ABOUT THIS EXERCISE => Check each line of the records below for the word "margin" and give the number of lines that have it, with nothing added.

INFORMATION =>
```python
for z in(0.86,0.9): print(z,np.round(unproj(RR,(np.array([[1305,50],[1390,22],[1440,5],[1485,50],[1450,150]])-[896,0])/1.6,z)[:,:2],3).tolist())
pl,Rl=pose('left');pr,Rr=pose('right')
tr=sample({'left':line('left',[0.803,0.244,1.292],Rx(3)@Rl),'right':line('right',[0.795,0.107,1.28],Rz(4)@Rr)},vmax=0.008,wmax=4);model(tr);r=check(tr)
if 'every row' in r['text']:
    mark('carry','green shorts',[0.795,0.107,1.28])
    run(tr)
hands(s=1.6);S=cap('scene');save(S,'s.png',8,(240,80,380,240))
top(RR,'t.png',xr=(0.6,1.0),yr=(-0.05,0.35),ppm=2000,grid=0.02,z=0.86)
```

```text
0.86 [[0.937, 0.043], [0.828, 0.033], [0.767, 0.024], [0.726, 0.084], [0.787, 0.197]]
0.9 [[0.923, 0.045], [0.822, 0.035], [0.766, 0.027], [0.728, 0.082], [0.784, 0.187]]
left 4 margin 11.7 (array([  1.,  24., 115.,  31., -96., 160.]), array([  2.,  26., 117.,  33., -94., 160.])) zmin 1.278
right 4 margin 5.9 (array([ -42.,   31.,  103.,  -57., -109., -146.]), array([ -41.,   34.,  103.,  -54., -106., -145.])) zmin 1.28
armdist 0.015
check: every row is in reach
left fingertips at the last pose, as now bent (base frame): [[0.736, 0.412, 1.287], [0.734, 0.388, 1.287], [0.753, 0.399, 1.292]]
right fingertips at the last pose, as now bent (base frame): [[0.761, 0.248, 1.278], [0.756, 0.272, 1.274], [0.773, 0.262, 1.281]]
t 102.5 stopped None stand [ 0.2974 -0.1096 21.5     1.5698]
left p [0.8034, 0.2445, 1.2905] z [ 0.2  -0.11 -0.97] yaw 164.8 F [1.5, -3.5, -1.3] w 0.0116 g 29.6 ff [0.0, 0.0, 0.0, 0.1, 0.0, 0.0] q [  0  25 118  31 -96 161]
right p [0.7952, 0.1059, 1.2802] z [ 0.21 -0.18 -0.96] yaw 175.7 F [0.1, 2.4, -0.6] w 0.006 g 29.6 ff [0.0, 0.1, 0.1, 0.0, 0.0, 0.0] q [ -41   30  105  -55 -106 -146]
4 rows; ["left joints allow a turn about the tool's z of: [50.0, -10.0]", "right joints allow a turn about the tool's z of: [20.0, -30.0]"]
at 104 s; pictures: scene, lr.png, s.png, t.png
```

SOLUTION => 2